Esa es exactamente la lógica de la mujer de hierro. No es que hacer cosas sea el problema. Es la convicción silenciosa de que si ella deja de sostener todo, todo se va a caer, y que sentarse a recibir, como hizo María, es una forma de debilidad en vez de la “buena parte” que Jesús la llama.
Llámenme Mara
Noemí pierde a su esposo y a sus dos hijos en tierra extranjera, y vuelve a Belén con las manos vacías, acompañada solo de su nuera Rut. Cuando las mujeres del pueblo la reconocen y dicen su nombre con alegría, ella las corrige: “no me llaméis Noemí, sino llamadme Mara; porque en grande amargura me ha puesto el Todopoderoso”. Noemí, que significa “agradable”, pide que la llamen amargura. No esconde lo que siente. No dice que está bien cuando no lo está.
Lo que sigue en la historia es notable: Noemí no se convierte en una mujer de hierro después de esa pérdida. Se deja acompañar por Rut, que insiste en no abandonarla. Se deja ayudar, incluso, en algo tan práctico como idear un plan para que Rut se acerque a Booz, un plan que Noemí no podía ejecutar sola, desde su posición de viuda sin recursos. La historia termina con Noemí sosteniendo en brazos al hijo de Rut y Booz, mientras las mujeres del pueblo le dicen que ese niño va a ser “sustentador de tu vejez”.
Noemí no resolvió su pérdida haciéndose fuerte. La resolvió dejándose acompañar, primero por Rut, después por toda una comunidad que se involucró en su restauración.
Una fuerza que no depende de estar sola
Proverbios 31:25 describe una fuerza distinta: “se ríe de lo por venir”, no porque nada le pueda pasar, sino porque su seguridad no depende de tener todo bajo control.
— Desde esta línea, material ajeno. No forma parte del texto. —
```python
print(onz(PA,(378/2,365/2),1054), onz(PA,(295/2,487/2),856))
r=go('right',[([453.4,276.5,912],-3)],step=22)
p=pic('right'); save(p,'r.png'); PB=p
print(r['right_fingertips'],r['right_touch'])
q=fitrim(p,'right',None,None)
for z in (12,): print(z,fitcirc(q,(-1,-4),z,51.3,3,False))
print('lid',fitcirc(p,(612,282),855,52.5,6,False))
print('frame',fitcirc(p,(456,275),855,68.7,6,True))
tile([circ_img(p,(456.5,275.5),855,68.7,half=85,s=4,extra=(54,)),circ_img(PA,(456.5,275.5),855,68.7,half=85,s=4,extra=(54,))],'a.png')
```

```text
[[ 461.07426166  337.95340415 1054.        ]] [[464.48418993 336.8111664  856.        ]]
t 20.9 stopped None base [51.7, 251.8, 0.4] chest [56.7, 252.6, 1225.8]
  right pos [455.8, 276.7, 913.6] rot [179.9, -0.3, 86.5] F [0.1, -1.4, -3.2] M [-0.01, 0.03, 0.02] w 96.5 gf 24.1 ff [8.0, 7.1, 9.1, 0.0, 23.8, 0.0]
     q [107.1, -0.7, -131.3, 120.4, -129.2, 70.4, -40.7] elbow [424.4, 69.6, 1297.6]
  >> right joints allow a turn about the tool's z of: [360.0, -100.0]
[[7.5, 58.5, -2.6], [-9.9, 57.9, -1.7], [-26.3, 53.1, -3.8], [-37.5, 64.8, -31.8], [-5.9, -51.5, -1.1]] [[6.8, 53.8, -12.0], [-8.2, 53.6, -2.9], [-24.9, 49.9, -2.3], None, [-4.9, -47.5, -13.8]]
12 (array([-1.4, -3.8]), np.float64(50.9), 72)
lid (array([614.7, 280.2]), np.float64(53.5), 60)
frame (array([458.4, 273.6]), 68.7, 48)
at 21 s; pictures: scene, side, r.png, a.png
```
Es una fuerza que puede permitirse necesitar a otros sin sentir que eso la hace menos capaz. Esa risa frente al futuro no viene de la certeza de que nada malo va a pasar. Viene de una seguridad que no depende de controlar cada variable.
2 Corintios 1 ofrece algo todavía más concreto: Dios consuela “para que nosotros podamos consolar a los que están en cualquier tribulación, con el mismo consuelo con que nosotros somos consolados por Dios”. Eso solo funciona si primero te dejás consolar. Es un orden que la mujer de hierro suele invertir sin darse cuenta: se vuelve experta en consolar a otras, en ser el hombro fuerte del grupo, mientras sigue postergando indefinidamente el momento de recibir el mismo consuelo que reparte.
Lo que la coraza no puede darte
La coraza que construiste para sobrevivir cumplió su propósito en su momento. Nadie debería juzgarte por haberla armado; probablemente fue lo que te permitió seguir funcionando cuando necesitaste hacerlo. Pero seguir cargándola después de que el peligro pasó no es fortaleza, es una forma silenciosa de agotamiento, del mismo tipo que agotaba a Marta mientras María descansaba a los pies de Jesús.
Bajarla no te devuelve a la vulnerabilidad de antes de saber protegerte. Te devuelve la posibilidad de que alguien, esta vez, se quede, y la posibilidad, todavía más difícil de aceptar, de que no todo dependa únicamente de tu propia fuerza para sostenerse en pie. Noemí tuvo que llamarse Mara antes de poder volver a llamarse Noemí. A veces, nombrar la amargura en voz alta es lo que abre la puerta a que otros entren a ayudar a cargarla.